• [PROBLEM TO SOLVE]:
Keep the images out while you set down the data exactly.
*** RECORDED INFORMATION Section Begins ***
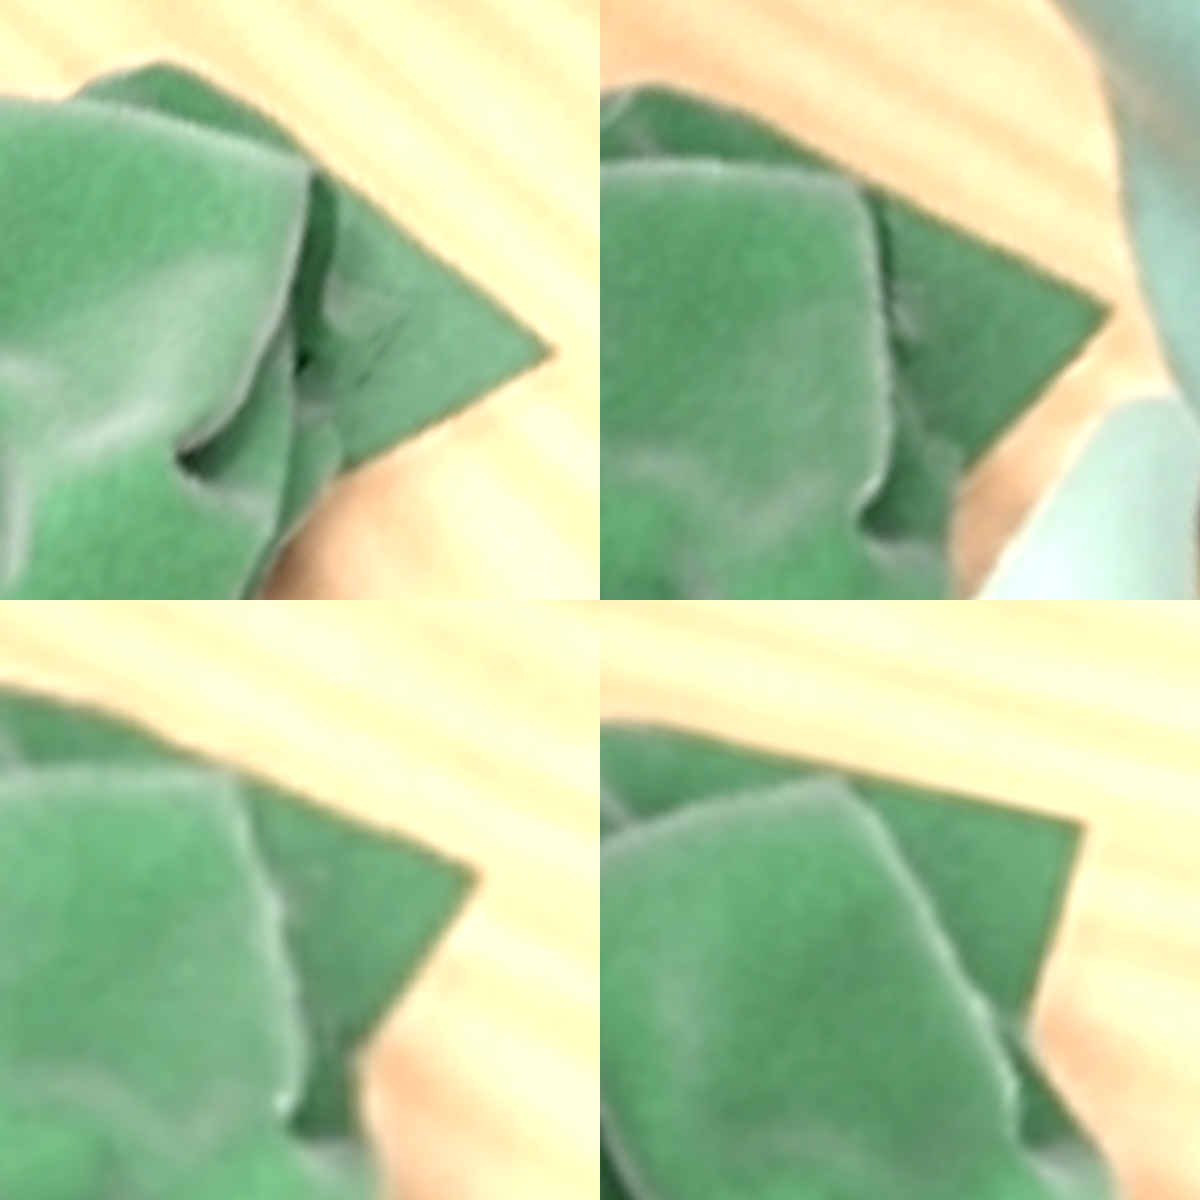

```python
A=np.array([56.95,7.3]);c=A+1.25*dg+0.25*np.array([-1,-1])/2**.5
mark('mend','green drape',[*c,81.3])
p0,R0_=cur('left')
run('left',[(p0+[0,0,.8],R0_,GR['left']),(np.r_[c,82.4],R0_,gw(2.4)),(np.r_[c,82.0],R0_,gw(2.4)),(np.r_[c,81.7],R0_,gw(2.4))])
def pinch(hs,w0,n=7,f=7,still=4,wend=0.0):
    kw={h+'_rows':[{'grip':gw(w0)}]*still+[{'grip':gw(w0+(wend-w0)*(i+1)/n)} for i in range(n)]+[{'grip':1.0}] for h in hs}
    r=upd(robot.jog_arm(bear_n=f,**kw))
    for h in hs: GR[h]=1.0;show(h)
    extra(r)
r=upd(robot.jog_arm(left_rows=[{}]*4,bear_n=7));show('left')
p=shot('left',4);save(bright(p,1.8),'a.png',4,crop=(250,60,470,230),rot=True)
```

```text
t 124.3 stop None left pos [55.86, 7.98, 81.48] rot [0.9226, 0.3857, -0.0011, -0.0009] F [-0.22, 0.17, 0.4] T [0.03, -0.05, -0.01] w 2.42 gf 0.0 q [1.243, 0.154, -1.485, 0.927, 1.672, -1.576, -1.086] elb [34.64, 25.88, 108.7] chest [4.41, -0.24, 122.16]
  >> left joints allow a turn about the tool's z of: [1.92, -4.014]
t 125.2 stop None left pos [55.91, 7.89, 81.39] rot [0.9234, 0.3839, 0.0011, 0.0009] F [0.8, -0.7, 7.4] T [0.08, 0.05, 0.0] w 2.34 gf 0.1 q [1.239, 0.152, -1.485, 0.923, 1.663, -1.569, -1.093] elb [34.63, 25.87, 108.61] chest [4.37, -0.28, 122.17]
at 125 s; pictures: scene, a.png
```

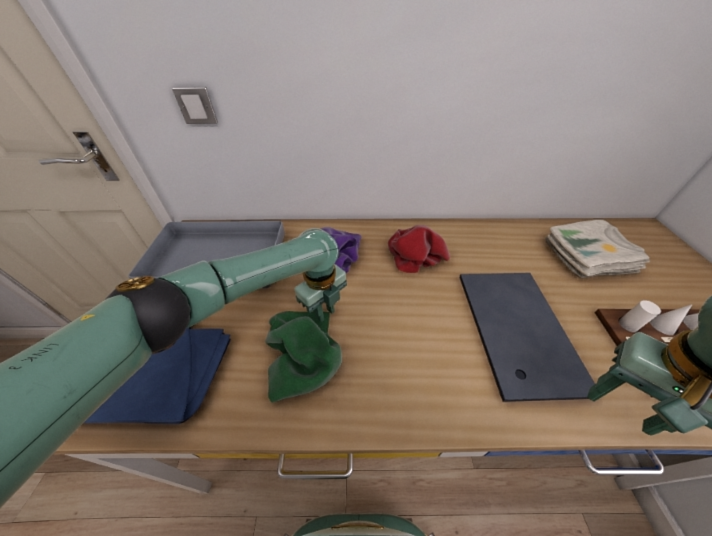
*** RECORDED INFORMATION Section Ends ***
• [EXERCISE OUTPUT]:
```python
A=np.array([56.95,7.3]);c=A+1.25*dg+0.25*np.array([-1,-1])/2**.5
mark('mend','green drape',[*c,81.3])
p0,R0_=cur('left')
run('left',[(p0+[0,0,.8],R0_,GR['left']),(np.r_[c,82.4],R0_,gw(2.4)),(np.r_[c,82.0],R0_,gw(2.4)),(np.r_[c,81.7],R0_,gw(2.4))])
def pinch(hs,w0,n=7,f=7,still=4,wend=0.0):
    kw={h+'_rows':[{'grip':gw(w0)}]*still+[{'grip':gw(w0+(wend-w0)*(i+1)/n)} for i in range(n)]+[{'grip':1.0}] for h in hs}
    r=upd(robot.jog_arm(bear_n=f,**kw))
    for h in hs: GR[h]=1.0;show(h)
    extra(r)
r=upd(robot.jog_arm(left_rows=[{}]*4,bear_n=7));show('left')
p=shot('left',4);save(bright(p,1.8),'a.png',4,crop=(250,60,470,230),rot=True)
```

```text
t 124.3 stop None left pos [55.86, 7.98, 81.48] rot [0.9226, 0.3857, -0.0011, -0.0009] F [-0.22, 0.17, 0.4] T [0.03, -0.05, -0.01] w 2.42 gf 0.0 q [1.243, 0.154, -1.485, 0.927, 1.672, -1.576, -1.086] elb [34.64, 25.88, 108.7] chest [4.41, -0.24, 122.16]
  >> left joints allow a turn about the tool's z of: [1.92, -4.014]
t 125.2 stop None left pos [55.91, 7.89, 81.39] rot [0.9234, 0.3839, 0.0011, 0.0009] F [0.8, -0.7, 7.4] T [0.08, 0.05, 0.0] w 2.34 gf 0.1 q [1.239, 0.152, -1.485, 0.923, 1.663, -1.569, -1.093] elb [34.63, 25.87, 108.61] chest [4.37, -0.28, 122.17]
at 125 s; pictures: scene, a.png
```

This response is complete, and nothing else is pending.